The philosophy of language, as practiced by analytic philosophers, has influenced our understanding of language structure and meaning. This understanding has been used to improve the semantics and context processing of language models.

Continental philosophy: Hermeneutics and interpretation

Continental philosophy, especially hermeneutics, emphasizes the importance of interpretation and context in language comprehension. This perspective influenced the development of language models by emphasizing that context and the wider meaning of text should be looked at more than just surface patterns.

Continental philosophy also contributed to the realization of the social impact of language models. This has encouraged critical reflection on the biases and ethical implications of AI-generated content, leading to efforts to make models like ChatGPT communicate more responsibly.

One does not always think that philosophical ideas of existentialism and phenomenology have contributed to the study of human consciousness and subjective experience.

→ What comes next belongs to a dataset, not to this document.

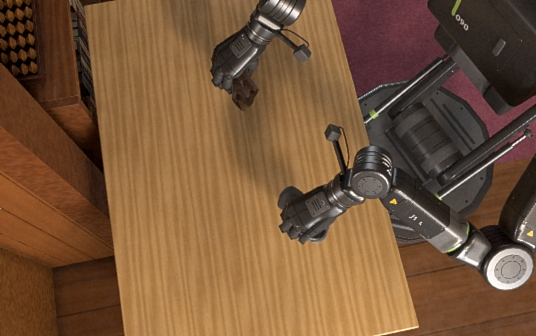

What this philosophy helps us do is to create the design of more human-like and empathic artificial intelligence in the near future.

Professor Yuval Noah Harari (AI and the Future of Humanity (see here)) recently even went so far as to say that one can no longer speak of “artificial” intelligence. It becomes a form of non-human intelligence, something that leaves one bewildered and which is developing even faster.

One thing is certain. AI is going to change the world and the transition is now going to be as big as the difference between the Middle Ages and modern times.

We live in one of the most revolutionary times in history. And Western thought has everything to do with it. It is not at all wise to think that one can walk away from it. One has to build on it. Otherwise, you miss the greatest opportunities in one of the greatest revolutionary times of history. One can be proud of the Western heritage. Jordan Peterson, despite many things he sometimes says incorrectly, is correct when he observes that it is not at all wise to want to declare a culture war with Western civilization, or to want to undermine its considerable wealth. Maintain and Build. That should be the motto.

If you haven’t already, ask ChatGPT some questions. About anything. Even in Afrikaans! Ask it to write you a poem about Pretoria’s Jacarandas in September. The more precise your question, the different the answer. And each answer will be different for each person. It is truly remarkable.

  • Kobus Kok is head of department of New Testament Studies at the Evangelische Theologische Faculteit Leuven in Belgium, and Professor Extraordinarius at the University of Pretoria.